Our Big Backyard Ecosanctuary
Does the idea of sharing your backyard with more native wildlife excite you? By working together as one big “Backyard Ecosanctuary” and a Lindsay Creek team of 14,000 community members, this idea is now becoming a reality.
The “Backyard Ecosanctuaries” programme is an initiative by the Open Valley Urban Ecosanctuary (VUE) project to encourage positive outcomes for native wildlife in backyards and community spaces through actions based in citizen science and education. We have several focus areas for 2020, driven by passions grown within the community. Primarily, we are focusing on habitat enhancement through planting and weeding and mammalian predator management through trapping.
Keep a lookout in the coming months for some beautifully designed bespoke resources forthe Backyard Ecosanctuaries programme, designed virtually over the lockdown by a team of talented Otago Polytechnic students. Check out the logo - these will be available to BYES members as letterbox stickers which we hope will spread from letter box to letter box throughout the community demonstrating participation.
Whenever we receive letters to say we have received funding for projects associated with the Open VUE project, I dance a little boogie. Support from funders such as Lotteries Environment and Heritage, Dunedin’s Environment Strategy: Te Ao Tūroa, and ORC Ecofund are instrumental to the success of these programmes and we are incredibly grateful for their continued backing.
Collaboration is key to the success of many conservation projects and this is no exception.
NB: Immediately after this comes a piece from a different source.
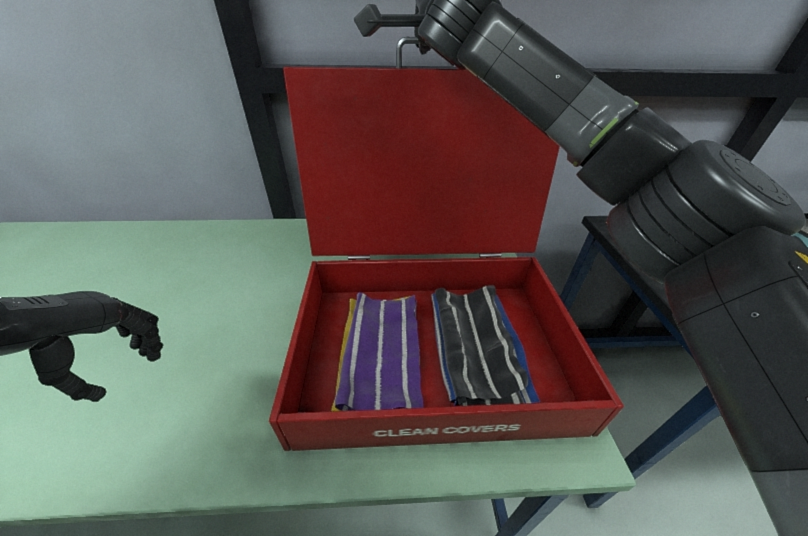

By also working with the Predator Free City Sanctuary project, we are able to provide traps, training and advice on backyard trapping.
There are several ways to be involved in the programme (see blow for the upcoming trapping workshops!) - take action in your backyard, come along to a workshop or join or in local working bees around the community.
Drop in and see us at the Valley project, send us an email (email@example.com), or sign up via our online form https://bit.ly/openVUE.
Holiday Trap workshops
Saturday 18th July
Keen to help out the native flora and fauna in the valley by getting that pesky rat or possum out of your backyard? Come along to the Valley Project and join in a Trapbox building workshop if you’ve got a pesky rat or a Trapinator training workshop for the possums!
Please register for these workshops by 10th July to collect your pre-workshop chew card pack from the Valley Project. Register by calling by the Valley Project or registering with our online form bit.ly/trapworkshop. Set up the chew cards in your backyard for 5-7 days prior to coming along to the workshop(s). Bring your chewed cards to the workshop(s) to find out what you have got in your backyard!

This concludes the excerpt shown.